He wouldn’t keep trying because he was tired. He’d fought the battle for too long.
I moaned as his teeth nipped on my bottom lip, sending more fireworks to unfurl. He tasted of freedom and future. I wanted so much for him to find ultimate happiness.
When he pulled back, something had changed. He’d activated the conditioning. I didn’t know how it worked but he’d given me power over him. And it fucking killed him.
Sighing heavily, he said, “It’s done. You’re safe.” His snowy eyes glowed with a mixture of hate and satisfaction. Relief and frustration.
My gaze grew wet at the thought of irrevocably owning this man. It wasn’t natural. It wasn’t human. But he’d given every obedience to me.
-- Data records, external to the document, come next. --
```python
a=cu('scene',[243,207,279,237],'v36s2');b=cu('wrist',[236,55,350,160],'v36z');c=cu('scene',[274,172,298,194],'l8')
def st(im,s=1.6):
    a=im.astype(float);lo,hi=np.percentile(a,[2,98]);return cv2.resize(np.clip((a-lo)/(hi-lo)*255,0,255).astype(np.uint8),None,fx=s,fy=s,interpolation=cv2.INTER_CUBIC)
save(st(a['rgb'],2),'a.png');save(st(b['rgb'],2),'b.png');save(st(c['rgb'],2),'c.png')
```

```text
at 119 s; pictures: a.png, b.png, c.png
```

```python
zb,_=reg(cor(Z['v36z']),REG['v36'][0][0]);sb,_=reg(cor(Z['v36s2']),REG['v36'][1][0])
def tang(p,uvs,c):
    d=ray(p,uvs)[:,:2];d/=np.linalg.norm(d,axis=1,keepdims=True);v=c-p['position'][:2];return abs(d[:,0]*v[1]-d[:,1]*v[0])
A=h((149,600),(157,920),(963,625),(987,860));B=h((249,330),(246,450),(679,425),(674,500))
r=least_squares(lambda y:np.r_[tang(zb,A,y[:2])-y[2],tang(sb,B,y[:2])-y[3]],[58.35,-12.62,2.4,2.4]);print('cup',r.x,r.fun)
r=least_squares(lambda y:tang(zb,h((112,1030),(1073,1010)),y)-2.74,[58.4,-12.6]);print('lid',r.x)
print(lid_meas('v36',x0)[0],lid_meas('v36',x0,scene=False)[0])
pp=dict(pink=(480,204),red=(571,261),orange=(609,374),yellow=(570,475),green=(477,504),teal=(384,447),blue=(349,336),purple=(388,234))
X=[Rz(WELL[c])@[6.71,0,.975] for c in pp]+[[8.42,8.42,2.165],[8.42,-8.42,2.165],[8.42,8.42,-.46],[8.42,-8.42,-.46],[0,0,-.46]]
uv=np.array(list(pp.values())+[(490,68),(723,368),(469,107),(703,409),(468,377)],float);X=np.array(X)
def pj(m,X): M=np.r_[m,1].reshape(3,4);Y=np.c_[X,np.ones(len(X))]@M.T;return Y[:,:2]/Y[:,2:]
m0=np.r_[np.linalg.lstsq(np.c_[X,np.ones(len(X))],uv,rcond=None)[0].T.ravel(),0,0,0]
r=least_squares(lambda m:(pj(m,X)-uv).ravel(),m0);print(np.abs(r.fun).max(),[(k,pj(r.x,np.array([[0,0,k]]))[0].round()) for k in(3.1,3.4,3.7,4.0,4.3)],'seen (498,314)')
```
I felt as if he’d handed over a leash, pulling him to heel. I lost a bit of him even as he sacrificed so much.
Clara would’ve hated it. She would’ve known what he’d done. She would’ve made him find another way.
“Don’t give up. He needs you, mummy. Don’t be sad.”
Keeping my grief at bay, I nodded, accepting his gift. “I love you.”
He smiled, bringing me into the crook of his arm. His touch sent heat and burning embers across my skin. Every time he touched me, it was like he gave a part of himself—shared his energy with me.
That’s true.
He just gave me his soul.
Kissing the top of my head, he whispered, “And I love you.” Sucking a deep breath, he laughed, forcing merriment rather than sadness into his voice. “You own me heart and soul, Hazel Hunter. You’re not just my lover but my handler and I will walk over blades for you. I would kill for you. I will lay down my life for you.”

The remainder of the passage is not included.